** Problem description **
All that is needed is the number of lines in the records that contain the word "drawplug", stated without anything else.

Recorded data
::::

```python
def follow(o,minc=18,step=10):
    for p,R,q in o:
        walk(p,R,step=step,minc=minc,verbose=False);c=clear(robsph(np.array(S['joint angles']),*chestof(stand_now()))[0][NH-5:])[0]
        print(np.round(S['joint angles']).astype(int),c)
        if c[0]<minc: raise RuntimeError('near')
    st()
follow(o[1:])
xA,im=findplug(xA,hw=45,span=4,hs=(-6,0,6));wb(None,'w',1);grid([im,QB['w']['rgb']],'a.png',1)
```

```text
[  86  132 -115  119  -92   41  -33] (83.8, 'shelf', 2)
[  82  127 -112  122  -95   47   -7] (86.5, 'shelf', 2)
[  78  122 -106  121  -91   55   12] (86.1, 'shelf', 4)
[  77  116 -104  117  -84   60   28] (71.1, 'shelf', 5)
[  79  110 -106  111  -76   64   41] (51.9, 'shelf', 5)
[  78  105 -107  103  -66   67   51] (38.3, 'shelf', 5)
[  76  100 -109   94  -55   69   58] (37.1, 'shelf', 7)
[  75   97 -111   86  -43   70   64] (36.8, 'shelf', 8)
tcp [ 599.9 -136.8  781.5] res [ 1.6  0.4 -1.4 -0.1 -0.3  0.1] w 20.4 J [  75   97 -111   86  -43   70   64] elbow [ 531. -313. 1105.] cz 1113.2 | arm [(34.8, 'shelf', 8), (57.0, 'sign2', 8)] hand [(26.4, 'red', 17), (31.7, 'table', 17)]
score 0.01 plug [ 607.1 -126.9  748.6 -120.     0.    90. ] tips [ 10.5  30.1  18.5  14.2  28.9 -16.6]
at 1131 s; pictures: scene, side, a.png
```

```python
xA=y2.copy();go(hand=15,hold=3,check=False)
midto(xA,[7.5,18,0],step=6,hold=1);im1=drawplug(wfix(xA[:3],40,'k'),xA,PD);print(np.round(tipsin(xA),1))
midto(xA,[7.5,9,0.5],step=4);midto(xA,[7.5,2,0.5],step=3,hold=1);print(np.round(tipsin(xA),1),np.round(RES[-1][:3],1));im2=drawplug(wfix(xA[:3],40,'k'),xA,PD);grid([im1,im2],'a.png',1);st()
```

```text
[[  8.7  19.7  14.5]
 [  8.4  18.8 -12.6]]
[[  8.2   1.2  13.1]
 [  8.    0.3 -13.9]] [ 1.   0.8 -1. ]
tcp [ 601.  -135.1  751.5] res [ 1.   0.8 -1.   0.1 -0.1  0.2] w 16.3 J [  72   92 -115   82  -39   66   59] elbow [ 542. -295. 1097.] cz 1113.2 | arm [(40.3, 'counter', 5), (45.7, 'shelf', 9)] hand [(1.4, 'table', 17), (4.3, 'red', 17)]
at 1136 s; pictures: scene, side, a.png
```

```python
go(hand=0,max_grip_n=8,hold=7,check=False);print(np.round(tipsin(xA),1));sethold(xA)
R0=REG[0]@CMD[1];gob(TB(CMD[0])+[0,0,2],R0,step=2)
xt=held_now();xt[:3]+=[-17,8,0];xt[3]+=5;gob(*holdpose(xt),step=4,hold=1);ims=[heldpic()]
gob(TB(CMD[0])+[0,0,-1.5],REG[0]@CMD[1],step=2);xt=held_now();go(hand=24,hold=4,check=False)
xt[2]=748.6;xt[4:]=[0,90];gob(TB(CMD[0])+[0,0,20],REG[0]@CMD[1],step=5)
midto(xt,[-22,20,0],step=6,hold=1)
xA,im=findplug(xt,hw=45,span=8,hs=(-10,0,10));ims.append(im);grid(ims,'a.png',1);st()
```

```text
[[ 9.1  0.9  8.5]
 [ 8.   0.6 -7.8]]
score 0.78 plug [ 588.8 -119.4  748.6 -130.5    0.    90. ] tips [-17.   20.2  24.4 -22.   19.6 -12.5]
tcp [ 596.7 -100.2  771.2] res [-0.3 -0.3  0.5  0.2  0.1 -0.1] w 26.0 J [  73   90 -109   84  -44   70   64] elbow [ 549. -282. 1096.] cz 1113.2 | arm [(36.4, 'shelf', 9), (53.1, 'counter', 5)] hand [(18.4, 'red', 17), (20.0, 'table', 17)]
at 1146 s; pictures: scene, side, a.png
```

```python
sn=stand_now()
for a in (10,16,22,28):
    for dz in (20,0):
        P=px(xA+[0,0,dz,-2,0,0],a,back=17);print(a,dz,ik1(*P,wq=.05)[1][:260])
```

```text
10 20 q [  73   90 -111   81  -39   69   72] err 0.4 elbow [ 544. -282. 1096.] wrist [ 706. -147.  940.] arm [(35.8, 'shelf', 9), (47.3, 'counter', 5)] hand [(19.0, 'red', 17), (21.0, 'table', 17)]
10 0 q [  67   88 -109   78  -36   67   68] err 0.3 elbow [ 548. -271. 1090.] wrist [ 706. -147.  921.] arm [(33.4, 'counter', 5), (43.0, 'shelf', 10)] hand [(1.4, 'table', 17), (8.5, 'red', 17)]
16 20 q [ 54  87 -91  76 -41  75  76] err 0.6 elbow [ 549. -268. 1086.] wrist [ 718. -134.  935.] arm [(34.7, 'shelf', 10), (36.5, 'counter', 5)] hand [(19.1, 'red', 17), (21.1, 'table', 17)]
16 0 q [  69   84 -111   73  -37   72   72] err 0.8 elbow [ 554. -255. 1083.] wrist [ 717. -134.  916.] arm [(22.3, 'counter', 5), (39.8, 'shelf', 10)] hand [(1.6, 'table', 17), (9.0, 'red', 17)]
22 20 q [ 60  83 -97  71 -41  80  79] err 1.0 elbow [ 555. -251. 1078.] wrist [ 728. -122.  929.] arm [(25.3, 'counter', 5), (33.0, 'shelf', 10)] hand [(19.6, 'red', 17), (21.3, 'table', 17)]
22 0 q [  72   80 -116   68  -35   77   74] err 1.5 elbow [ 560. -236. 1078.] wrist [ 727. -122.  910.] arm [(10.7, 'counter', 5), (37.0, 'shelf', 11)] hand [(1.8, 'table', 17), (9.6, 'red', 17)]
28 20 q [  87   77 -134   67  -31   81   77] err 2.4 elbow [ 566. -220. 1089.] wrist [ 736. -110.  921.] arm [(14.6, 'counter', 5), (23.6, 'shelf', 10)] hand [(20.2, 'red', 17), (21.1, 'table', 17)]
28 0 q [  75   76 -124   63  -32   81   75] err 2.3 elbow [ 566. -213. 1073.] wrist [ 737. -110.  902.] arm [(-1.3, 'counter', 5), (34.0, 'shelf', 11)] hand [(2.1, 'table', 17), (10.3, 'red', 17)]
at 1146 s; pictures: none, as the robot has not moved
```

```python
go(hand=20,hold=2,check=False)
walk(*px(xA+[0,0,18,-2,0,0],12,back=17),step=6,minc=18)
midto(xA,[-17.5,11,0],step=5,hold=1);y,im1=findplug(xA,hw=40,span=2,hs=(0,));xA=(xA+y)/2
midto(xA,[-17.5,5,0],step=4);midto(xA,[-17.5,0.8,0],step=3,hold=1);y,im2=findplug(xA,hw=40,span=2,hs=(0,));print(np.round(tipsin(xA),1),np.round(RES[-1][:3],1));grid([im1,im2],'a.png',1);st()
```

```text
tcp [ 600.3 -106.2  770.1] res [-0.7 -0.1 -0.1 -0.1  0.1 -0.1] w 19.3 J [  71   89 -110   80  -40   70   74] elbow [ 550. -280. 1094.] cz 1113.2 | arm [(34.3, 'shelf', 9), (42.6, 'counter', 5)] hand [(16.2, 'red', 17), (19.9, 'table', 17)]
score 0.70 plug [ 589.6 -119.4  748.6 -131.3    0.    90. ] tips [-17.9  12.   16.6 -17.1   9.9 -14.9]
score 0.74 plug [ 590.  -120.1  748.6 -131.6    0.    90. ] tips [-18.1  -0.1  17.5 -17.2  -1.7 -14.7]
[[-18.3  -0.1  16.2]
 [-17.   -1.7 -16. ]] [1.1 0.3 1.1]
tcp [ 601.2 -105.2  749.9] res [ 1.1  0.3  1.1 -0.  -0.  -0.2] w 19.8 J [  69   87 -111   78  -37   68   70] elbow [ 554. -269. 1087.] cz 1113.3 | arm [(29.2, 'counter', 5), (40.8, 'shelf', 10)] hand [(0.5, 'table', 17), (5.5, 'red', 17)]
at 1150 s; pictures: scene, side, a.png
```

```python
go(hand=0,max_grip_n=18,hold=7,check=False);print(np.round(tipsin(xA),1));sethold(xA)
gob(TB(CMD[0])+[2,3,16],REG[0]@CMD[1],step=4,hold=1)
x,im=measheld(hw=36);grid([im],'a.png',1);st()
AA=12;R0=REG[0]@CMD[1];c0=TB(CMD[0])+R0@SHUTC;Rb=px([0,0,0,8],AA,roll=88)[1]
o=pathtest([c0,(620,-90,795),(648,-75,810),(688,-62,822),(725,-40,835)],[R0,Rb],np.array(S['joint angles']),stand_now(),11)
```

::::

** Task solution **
2